Development activities involve a plan or design for the production of new or substantially improved products and processes. Development expenditure is capitalized only if development costs can be measured reliably, the product or process is technically and commercially feasible, future economic benefits are probable, and the Company intends to and has sufficient resources to complete development and to use or sell the asset. The expenditure capitalized includes the cost of materials, direct labour, overhead costs that are directly attributable to preparing the asset for its intended use and borrowing costs on qualifying assets. Other development expenditures are recognized in profit or loss as incurred.
Biocure Technology Inc. Notes to the Consolidated Financial Statements For the years ended December 31, 2020 and 2019 (Expressed in Canadian Dollars)
2. SIGNIFICANT ACCOUNTING POLICIES (continued)
Intangible assets (continued)
Capitalized development expenditures are measured at cost less accumulated amortization and accumulated impairment losses. As of December 31, 2020, the Company has not capitalized any development expenditures. Patent costs
Patents for technologies that are no longer in the research phase are recorded at cost. Patent costs include legal fees to obtain patent and patent application fees. When the technology is still in the research phase, those costs are expensed as incurred.
Equipment
Equipment is stated at historical cost less accumulated depreciation and accumulated impairment losses. Subsequent costs are included in the asset’s carrying amount or recognized as a separate asset, as appropriate, only when it is probable that future economic benefits associated with the item will flow to the Company and the cost of the item can be measured reliably. The carrying amount of the replaced part is derecognized. All other repairs and maintenance are charged to profit or loss during the financial period in which they are incurred.

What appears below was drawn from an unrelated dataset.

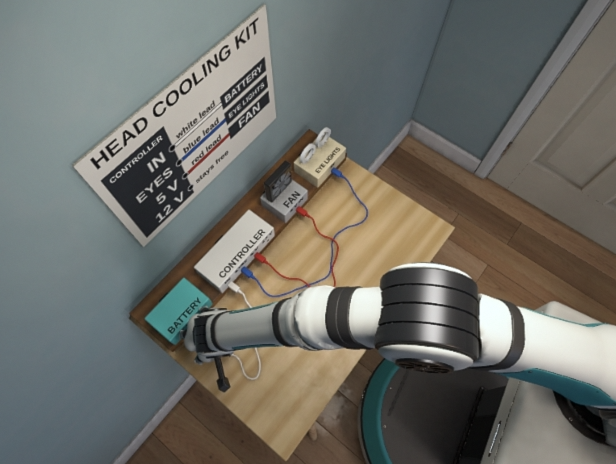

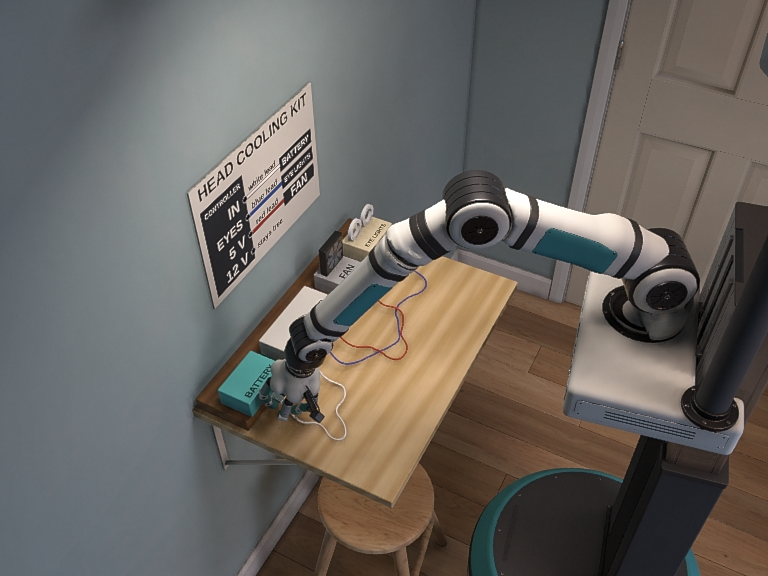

Gains and losses on disposals are determined by comparing the proceeds with the carrying amount and are recognized in profit or loss.
Amortization is calculated on a straight-line method to write off the cost of the assets to their residual values over their estimated useful lives. The amortization rates applicable to each category of equipment are as follows:
Class of equipment Rate Computer equipment 3 years Furniture and fixtures 5 years Office equipment 5 years Testing equipment 5 years
Impairment of assets
The carrying amount of the Company’s assets is reviewed at each reporting date to determine whether there is any indication of impairment. If such indication exists, the recoverable amount of the asset is estimated in order to determine the extent of the impairment loss. An impairment loss is recognized whenever the carrying amount of an asset or its cash generating unit exceeds its recoverable amount. Impairment losses are recognized in profit or loss.
The recoverable amount of assets is the greater of an asset’s fair value less cost to sell and value in use. In assessing value in use, the estimated future cash flows are discounted to their present value using a pre-tax discount rate that reflects the current market assessments of the time value of money and the risks specific to the asset. For an asset that does not generate cash inflows largely independent of those from other assets, the recoverable amount is determined for the cash-generating unit to which the asset belongs.
An impairment loss is only reversed if there is an indication that the impairment loss may no longer exist and there has been a change in the estimates used to determine the recoverable amount, however, not to an amount higher than the carrying amount that would have been determined had no impairment loss been recognized in previous years.
Assets that have an indefinite useful life are not subject to amortization and are tested annually for impairment.
Severance liability
Severance liability expense is recognized as the employee provides service to the Company and is recorded with either the severance liability or the Company’s cash contributions to the pension fund.
Biocure Technology Inc. Notes to the Consolidated Financial Statements For the years ended December 31, 2020 and 2019 (Expressed in Canadian Dollars)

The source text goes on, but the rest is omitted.